Utility of Routine Follow‐Up Defibrillator Threshold Testing in Congenital Heart Disease and Pediatric Populations

Recent studies have suggested that routine defibrillation threshold (DFT) testing of implantable cardioverter defibrillators (ICDs) in adults may not be necessary. The congenital heart disease and pediatric populations are a unique group of ICD recipients having a higher incidence of lead failure. We investigated the utility of follow‐up DFT testing in this population. Methods and Results: The records of 155 ICD recipients at one center were retrospectively reviewed, and patients having one or more follow‐up DFT tests were analyzed. The patients were divided into two groups. The “routine” group consisted of 58 follow‐up DFT procedures in 46 patients, without known changes in ICD parameters. The “prompted” group consisted of 21 follow‐up DFT procedures in 18 patients, motivated by clinical concerns about changes in ICD lead status. Of 58 “routine” DFTs performed at a mean postimplant duration of 32 ± 23 months (range 2–78), 7 (12%) had reprogramming, and 1 required a hardware change as a result of the testing. Of the 21 “prompted” DFTs performed, 7 required device reprogramming, and 3 required hardware upgrade.

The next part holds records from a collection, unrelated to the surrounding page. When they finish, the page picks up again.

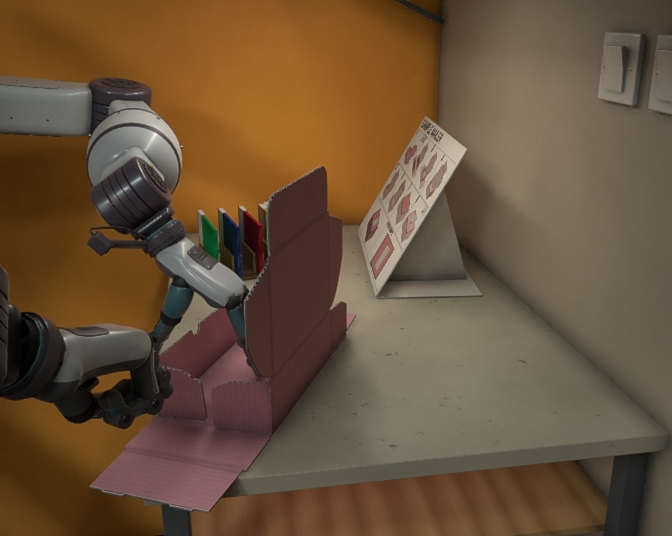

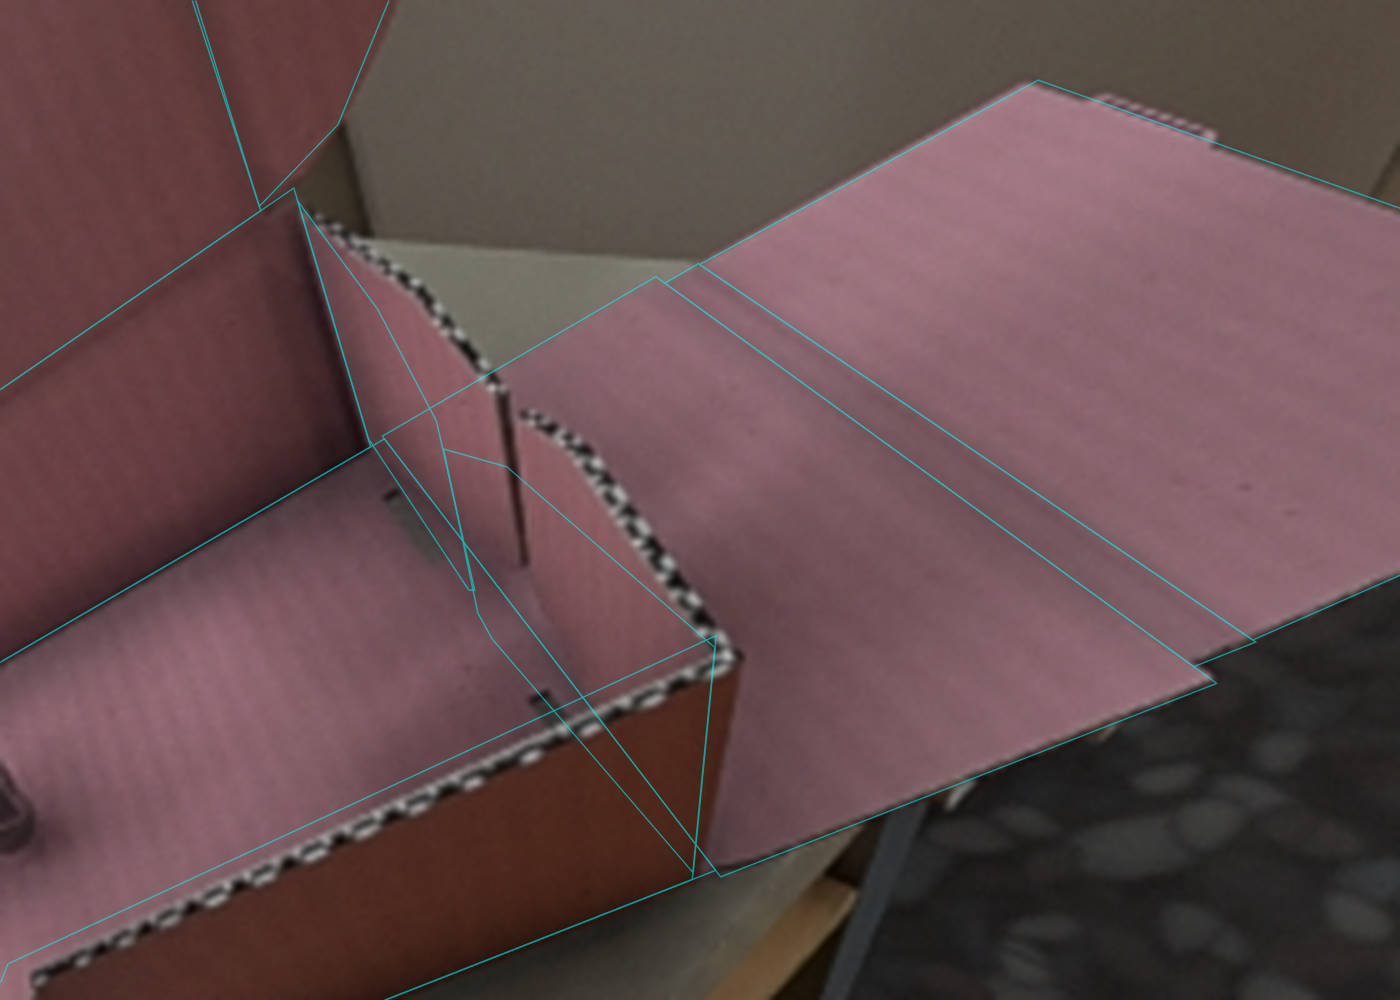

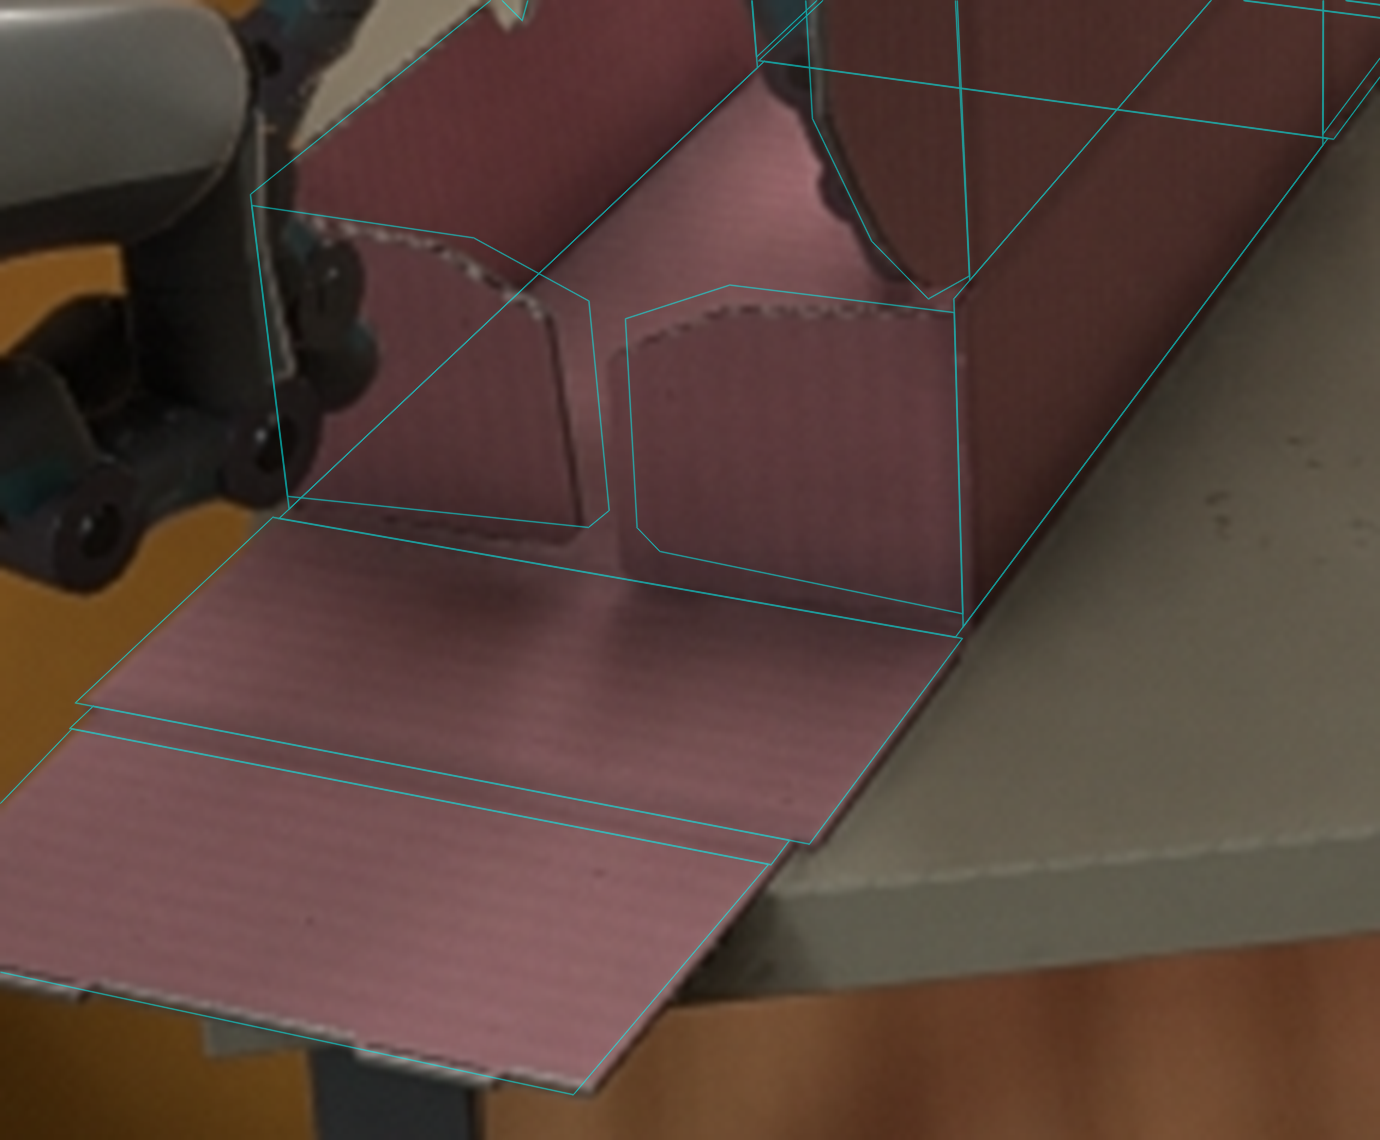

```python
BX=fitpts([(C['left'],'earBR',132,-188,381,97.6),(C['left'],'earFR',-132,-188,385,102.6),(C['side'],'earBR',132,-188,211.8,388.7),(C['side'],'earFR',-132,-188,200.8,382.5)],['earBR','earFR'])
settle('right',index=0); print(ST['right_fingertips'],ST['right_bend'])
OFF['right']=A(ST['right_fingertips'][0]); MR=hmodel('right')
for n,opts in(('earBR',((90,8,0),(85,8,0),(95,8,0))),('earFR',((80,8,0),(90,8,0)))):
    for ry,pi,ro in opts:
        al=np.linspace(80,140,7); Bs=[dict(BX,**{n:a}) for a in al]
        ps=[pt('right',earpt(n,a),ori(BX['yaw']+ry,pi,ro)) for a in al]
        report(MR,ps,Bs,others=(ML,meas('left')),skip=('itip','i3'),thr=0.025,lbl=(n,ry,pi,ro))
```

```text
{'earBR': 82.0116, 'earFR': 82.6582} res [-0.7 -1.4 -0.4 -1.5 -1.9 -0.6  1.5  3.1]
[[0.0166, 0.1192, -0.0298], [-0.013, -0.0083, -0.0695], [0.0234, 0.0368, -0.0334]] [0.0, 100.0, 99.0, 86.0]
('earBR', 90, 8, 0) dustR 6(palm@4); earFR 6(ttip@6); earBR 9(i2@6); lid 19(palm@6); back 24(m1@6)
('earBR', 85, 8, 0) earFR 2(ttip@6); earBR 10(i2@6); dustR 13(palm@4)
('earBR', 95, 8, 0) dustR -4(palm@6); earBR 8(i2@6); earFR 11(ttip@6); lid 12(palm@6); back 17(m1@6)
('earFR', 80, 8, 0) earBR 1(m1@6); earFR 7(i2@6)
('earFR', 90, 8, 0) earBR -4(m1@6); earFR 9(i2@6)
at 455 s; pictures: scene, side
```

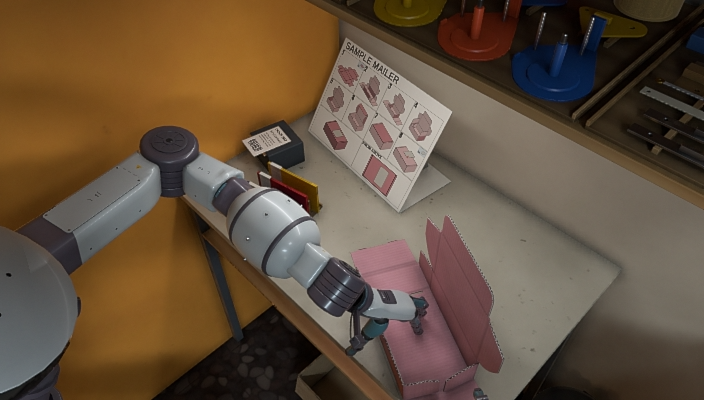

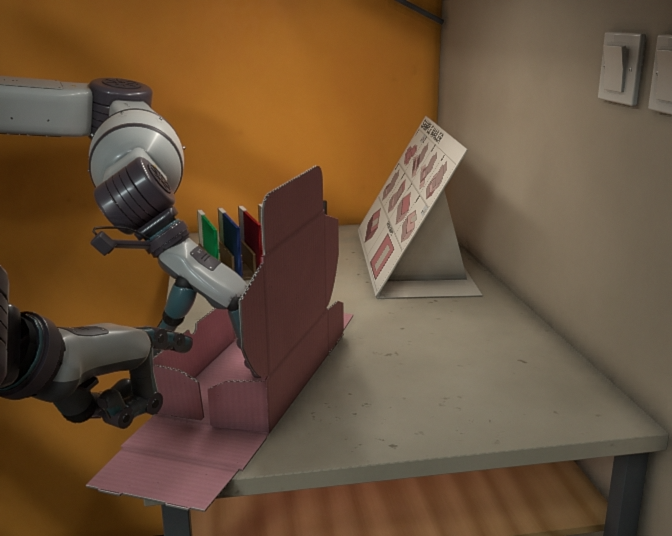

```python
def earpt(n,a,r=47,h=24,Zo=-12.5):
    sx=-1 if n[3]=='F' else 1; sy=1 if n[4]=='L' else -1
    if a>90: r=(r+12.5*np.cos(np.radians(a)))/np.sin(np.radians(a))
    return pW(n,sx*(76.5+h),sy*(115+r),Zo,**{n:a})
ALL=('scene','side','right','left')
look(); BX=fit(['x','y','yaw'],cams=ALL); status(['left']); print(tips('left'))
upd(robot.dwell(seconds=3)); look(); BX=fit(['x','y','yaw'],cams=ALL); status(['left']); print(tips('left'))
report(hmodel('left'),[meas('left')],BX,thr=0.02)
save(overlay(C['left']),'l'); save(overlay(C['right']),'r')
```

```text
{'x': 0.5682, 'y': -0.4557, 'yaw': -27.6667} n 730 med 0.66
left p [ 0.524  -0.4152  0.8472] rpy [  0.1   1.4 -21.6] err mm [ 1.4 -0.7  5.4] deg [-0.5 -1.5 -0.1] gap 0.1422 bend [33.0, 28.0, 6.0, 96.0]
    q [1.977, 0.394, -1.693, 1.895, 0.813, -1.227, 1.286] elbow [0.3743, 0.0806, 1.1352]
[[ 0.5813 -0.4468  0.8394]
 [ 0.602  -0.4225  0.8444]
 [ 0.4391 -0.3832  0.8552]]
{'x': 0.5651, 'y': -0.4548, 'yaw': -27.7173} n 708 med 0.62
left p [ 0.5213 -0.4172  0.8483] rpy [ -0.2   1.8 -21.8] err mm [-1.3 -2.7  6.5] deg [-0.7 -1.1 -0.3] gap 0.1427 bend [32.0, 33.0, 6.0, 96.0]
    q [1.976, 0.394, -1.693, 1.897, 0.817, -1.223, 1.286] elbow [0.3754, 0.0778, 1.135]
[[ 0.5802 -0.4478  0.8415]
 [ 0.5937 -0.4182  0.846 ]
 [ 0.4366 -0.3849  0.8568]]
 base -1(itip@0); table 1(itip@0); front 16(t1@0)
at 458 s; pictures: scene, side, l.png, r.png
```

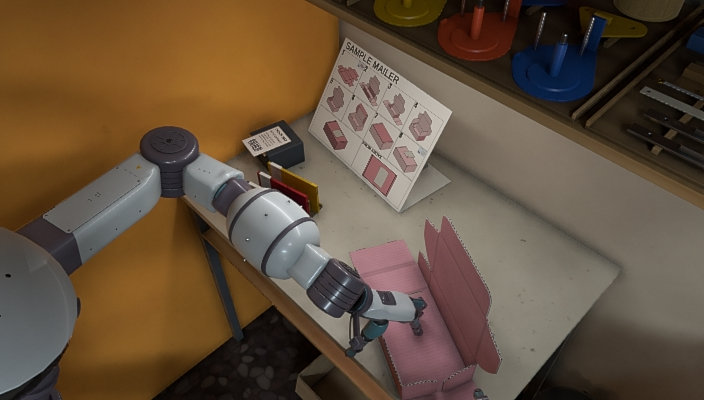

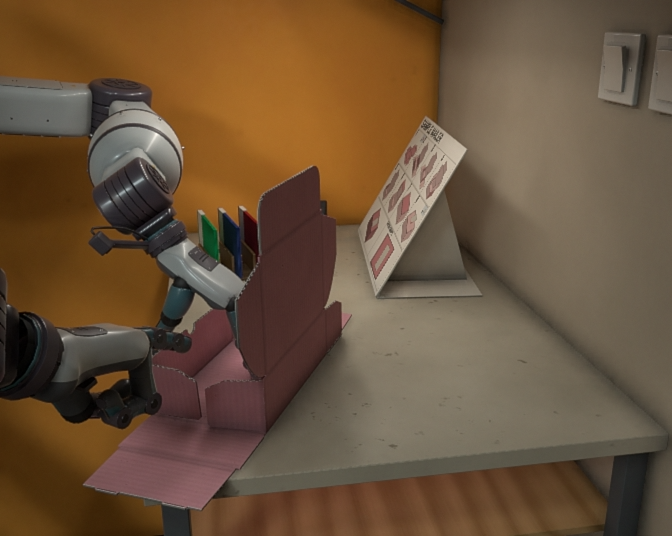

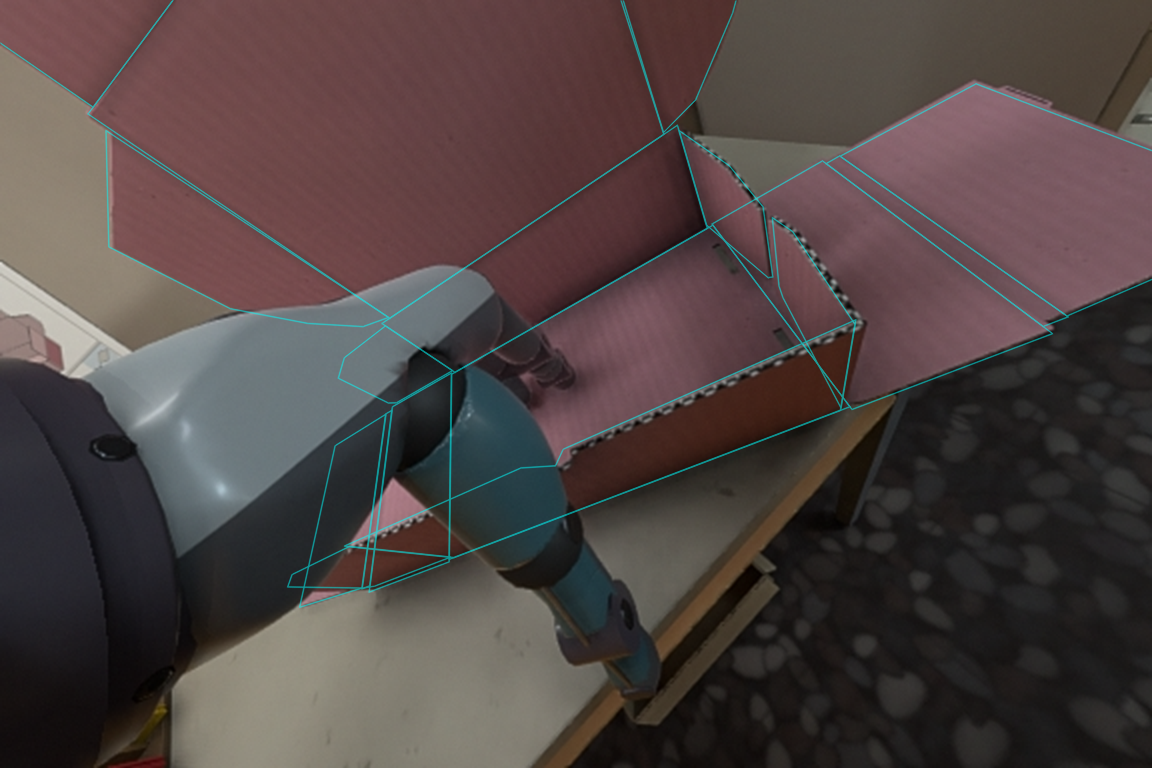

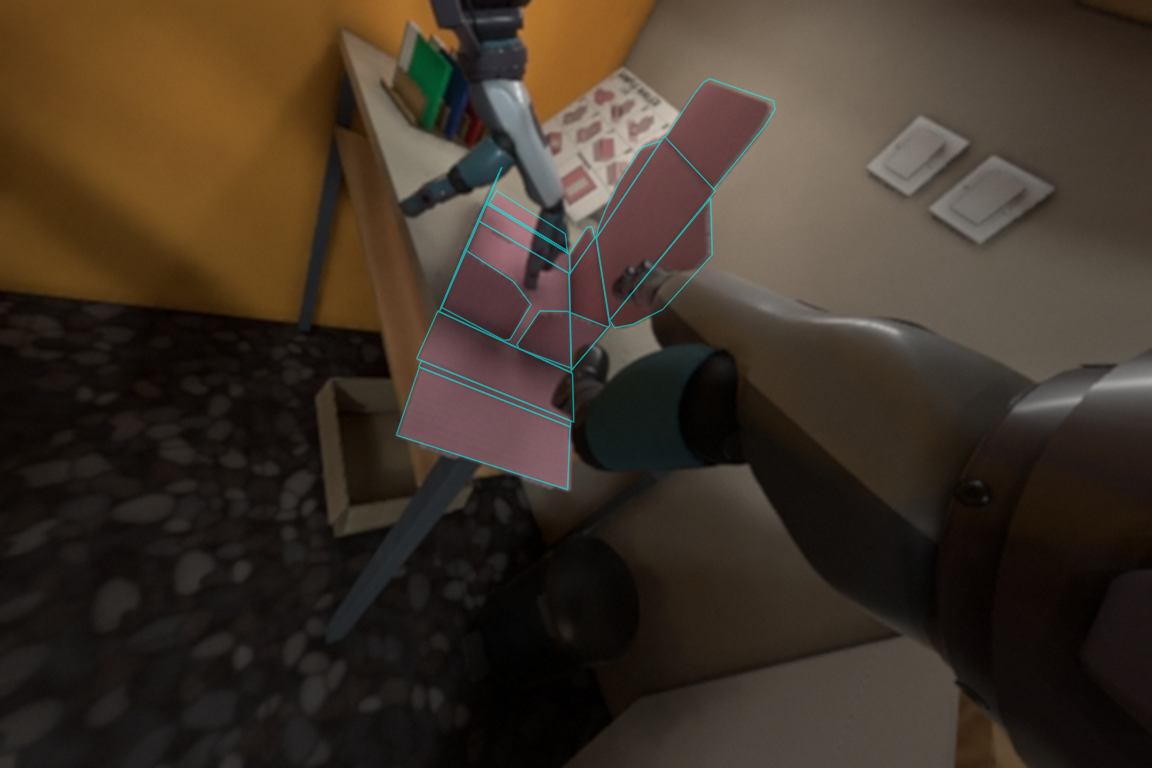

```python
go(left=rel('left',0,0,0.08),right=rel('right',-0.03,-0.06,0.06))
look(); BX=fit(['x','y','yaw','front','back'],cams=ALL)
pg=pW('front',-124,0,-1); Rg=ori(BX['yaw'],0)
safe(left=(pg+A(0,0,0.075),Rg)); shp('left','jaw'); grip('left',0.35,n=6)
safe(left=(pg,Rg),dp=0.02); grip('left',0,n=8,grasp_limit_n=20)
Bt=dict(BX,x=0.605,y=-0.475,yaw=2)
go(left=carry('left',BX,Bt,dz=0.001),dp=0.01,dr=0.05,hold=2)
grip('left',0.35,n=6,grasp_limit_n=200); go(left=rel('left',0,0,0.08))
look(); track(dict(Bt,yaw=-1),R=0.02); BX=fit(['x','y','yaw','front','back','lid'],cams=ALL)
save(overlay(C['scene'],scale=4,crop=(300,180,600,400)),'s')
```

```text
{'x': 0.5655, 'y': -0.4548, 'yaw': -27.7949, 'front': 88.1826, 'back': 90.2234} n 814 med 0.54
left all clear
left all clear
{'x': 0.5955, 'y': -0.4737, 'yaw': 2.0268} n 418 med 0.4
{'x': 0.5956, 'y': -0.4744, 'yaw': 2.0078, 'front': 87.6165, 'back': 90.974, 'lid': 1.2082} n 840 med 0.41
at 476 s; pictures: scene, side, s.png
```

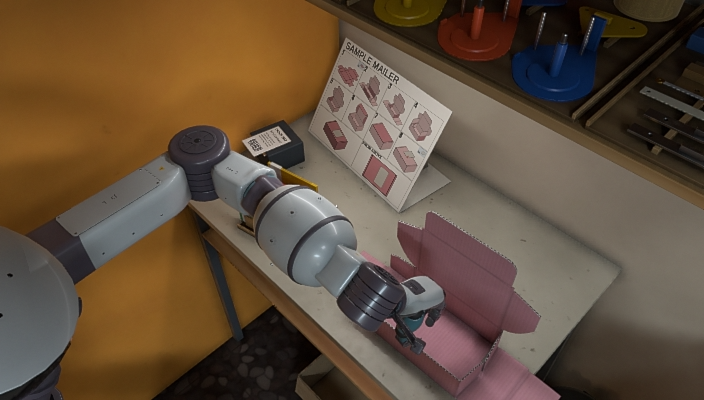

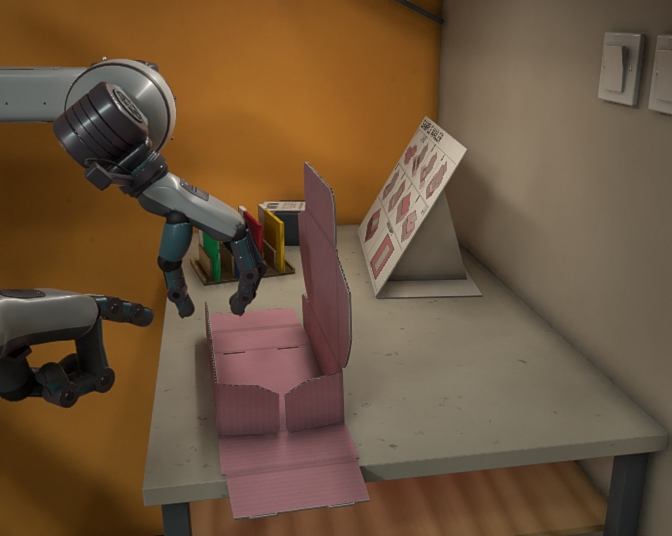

Overall, 19 (24%) of 79 procedures detected clinically significant changes, requiring reprogramming or ICD system revision. No complications were seen from follow‐up DFT testing. Conclusion: A high rate of abnormalities was found at follow‐up DFT testing in this population, especially in the group of patients with clinically prompted testing. Clinically indicated DFT testing, as expected, has a high yield of important information on device function in congenital heart disease and pediatric populations.